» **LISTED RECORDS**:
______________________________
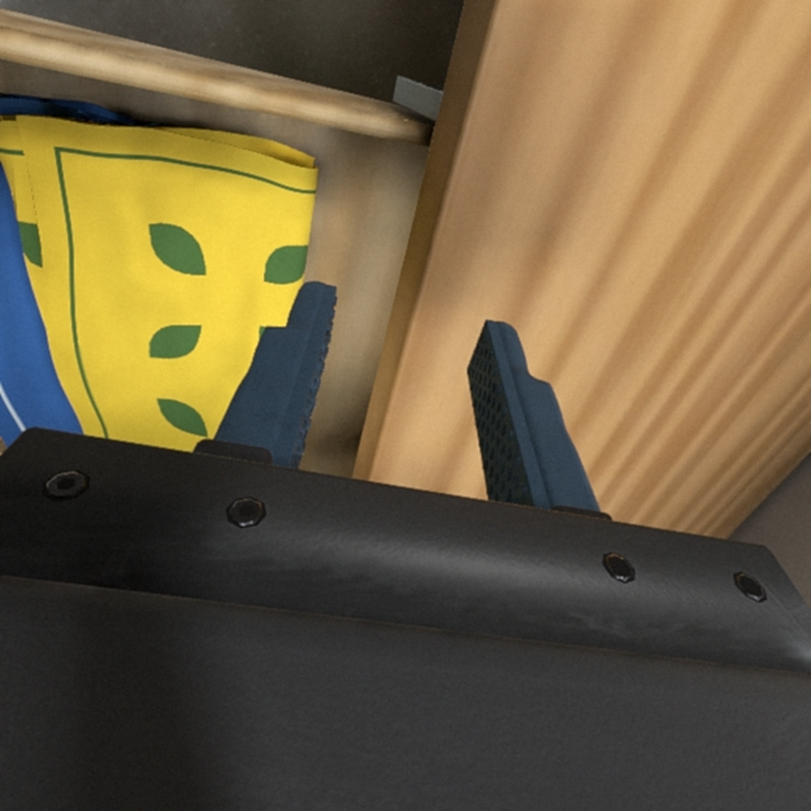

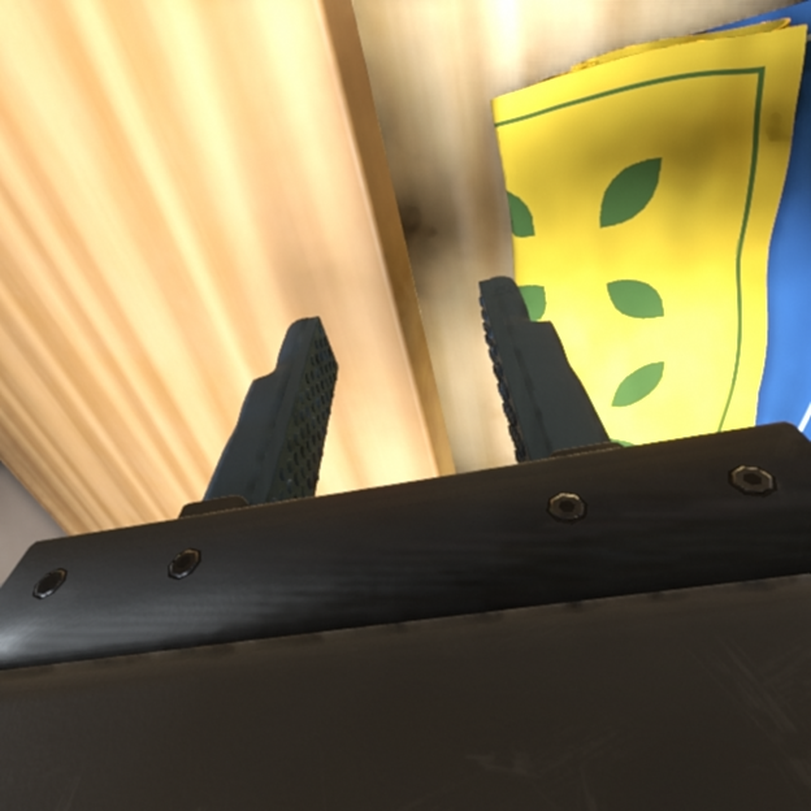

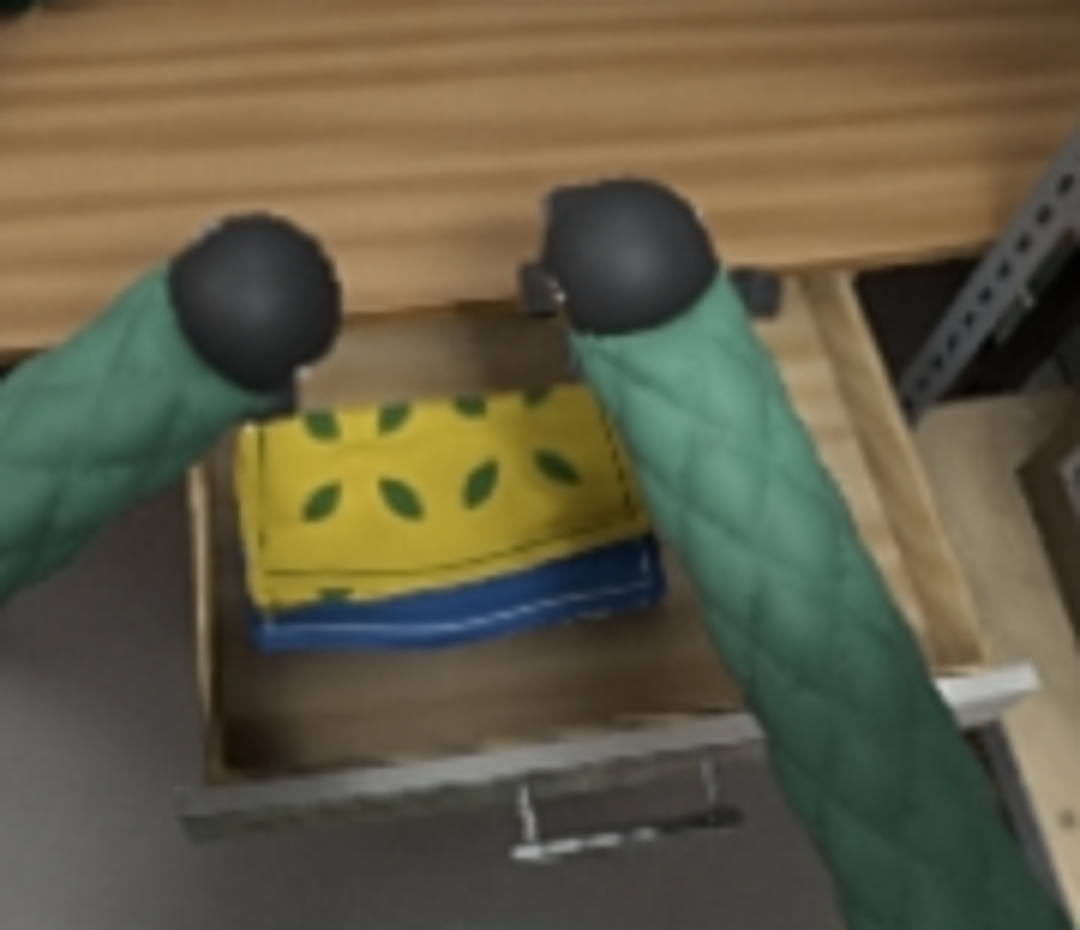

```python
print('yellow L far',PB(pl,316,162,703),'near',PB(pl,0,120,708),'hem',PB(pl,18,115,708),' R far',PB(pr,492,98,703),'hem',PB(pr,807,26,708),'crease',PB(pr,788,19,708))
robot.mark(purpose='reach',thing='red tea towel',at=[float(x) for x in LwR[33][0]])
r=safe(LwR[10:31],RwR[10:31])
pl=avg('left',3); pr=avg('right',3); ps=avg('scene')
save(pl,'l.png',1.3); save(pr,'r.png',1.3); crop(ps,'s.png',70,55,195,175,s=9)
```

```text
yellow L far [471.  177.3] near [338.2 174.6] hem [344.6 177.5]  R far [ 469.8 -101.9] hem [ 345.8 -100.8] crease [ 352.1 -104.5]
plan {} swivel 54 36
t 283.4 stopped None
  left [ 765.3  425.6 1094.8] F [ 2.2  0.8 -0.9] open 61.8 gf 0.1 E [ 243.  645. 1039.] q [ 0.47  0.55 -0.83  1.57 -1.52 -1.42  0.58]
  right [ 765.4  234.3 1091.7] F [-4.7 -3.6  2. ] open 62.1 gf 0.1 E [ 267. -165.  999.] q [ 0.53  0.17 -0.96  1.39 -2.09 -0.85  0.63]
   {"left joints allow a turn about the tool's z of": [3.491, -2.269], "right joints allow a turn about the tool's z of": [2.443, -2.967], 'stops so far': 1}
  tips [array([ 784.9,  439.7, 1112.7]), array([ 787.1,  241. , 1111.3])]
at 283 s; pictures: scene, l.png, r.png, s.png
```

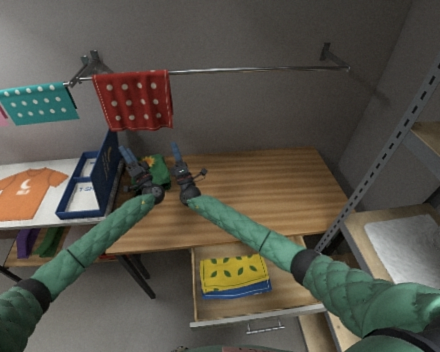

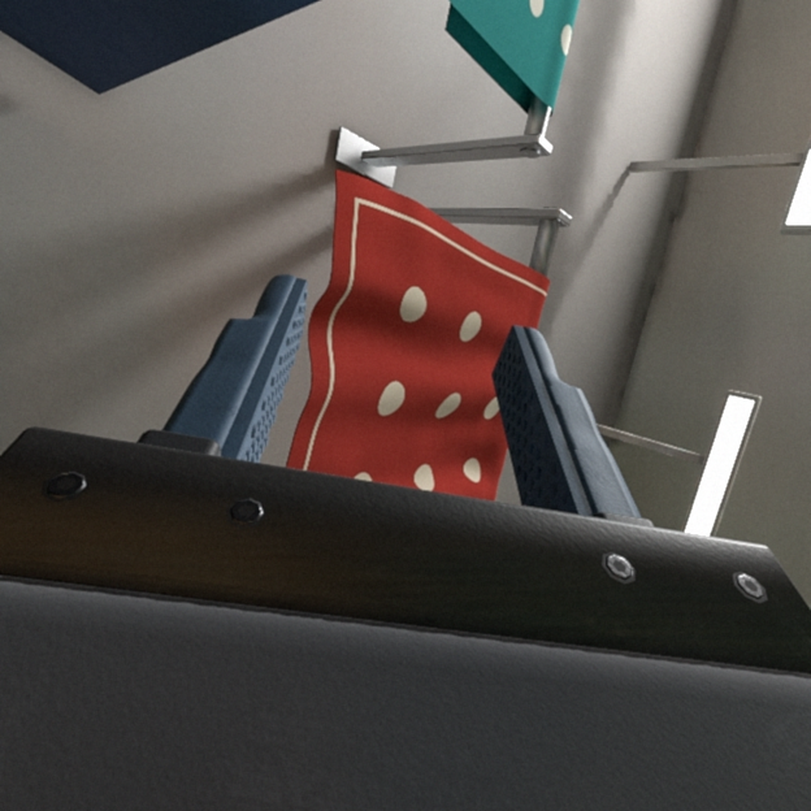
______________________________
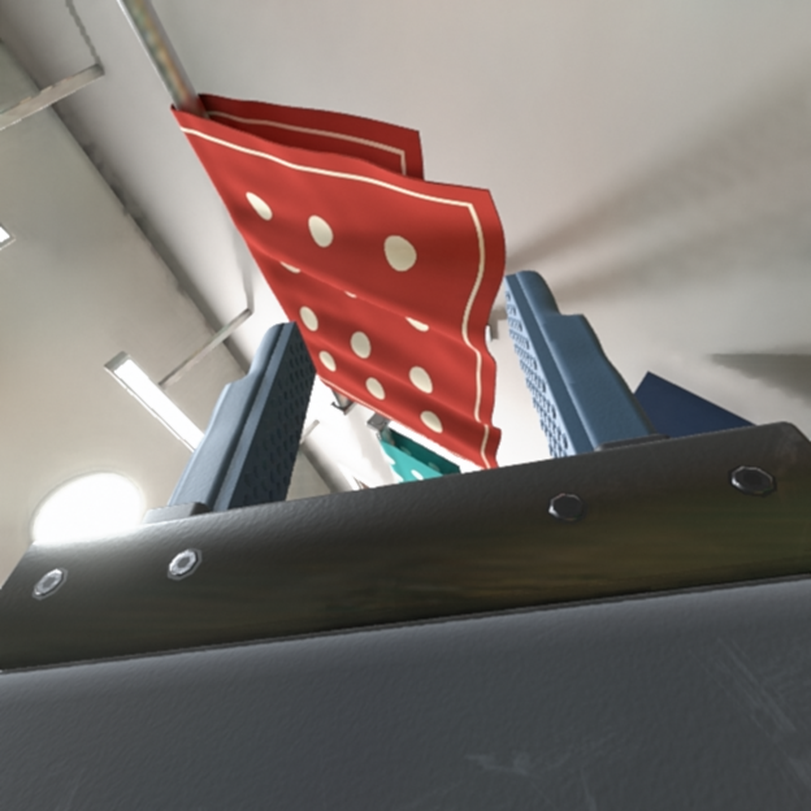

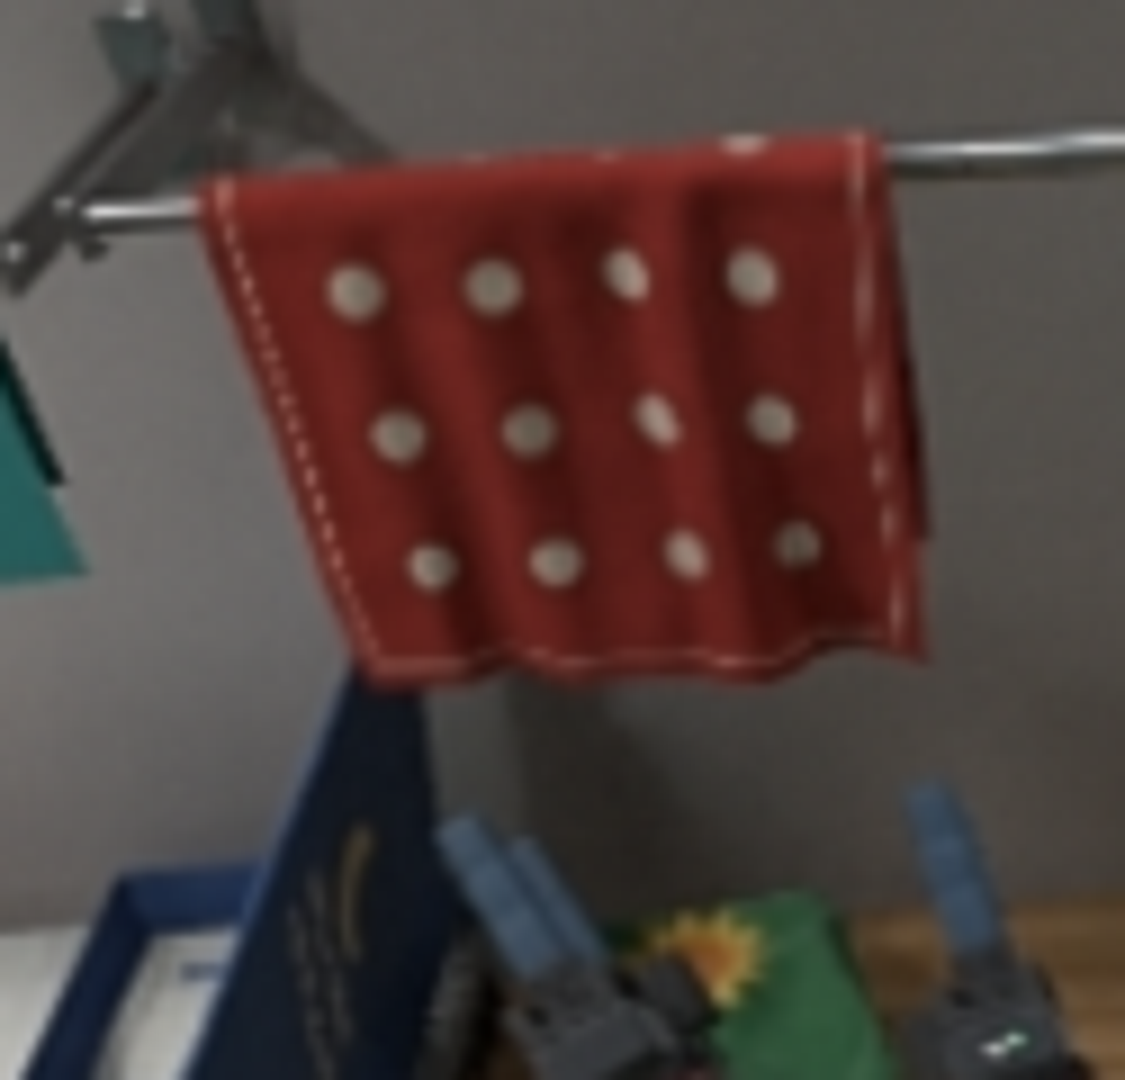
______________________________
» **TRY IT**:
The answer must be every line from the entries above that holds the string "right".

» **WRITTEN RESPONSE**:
pl=avg('left',3); pr=avg('right',3); ps=avg('scene')
  right [ 765.4  234.3 1091.7] F [-4.7 -3.6  2. ] open 62.1 gf 0.1 E [ 267. -165.  999.] q [ 0.53  0.17 -0.96  1.39 -2.09 -0.85  0.63]
   {"left joints allow a turn about the tool's z of": [3.491, -2.269], "right joints allow a turn about the tool's z of": [2.443, -2.967], 'stops so far': 1}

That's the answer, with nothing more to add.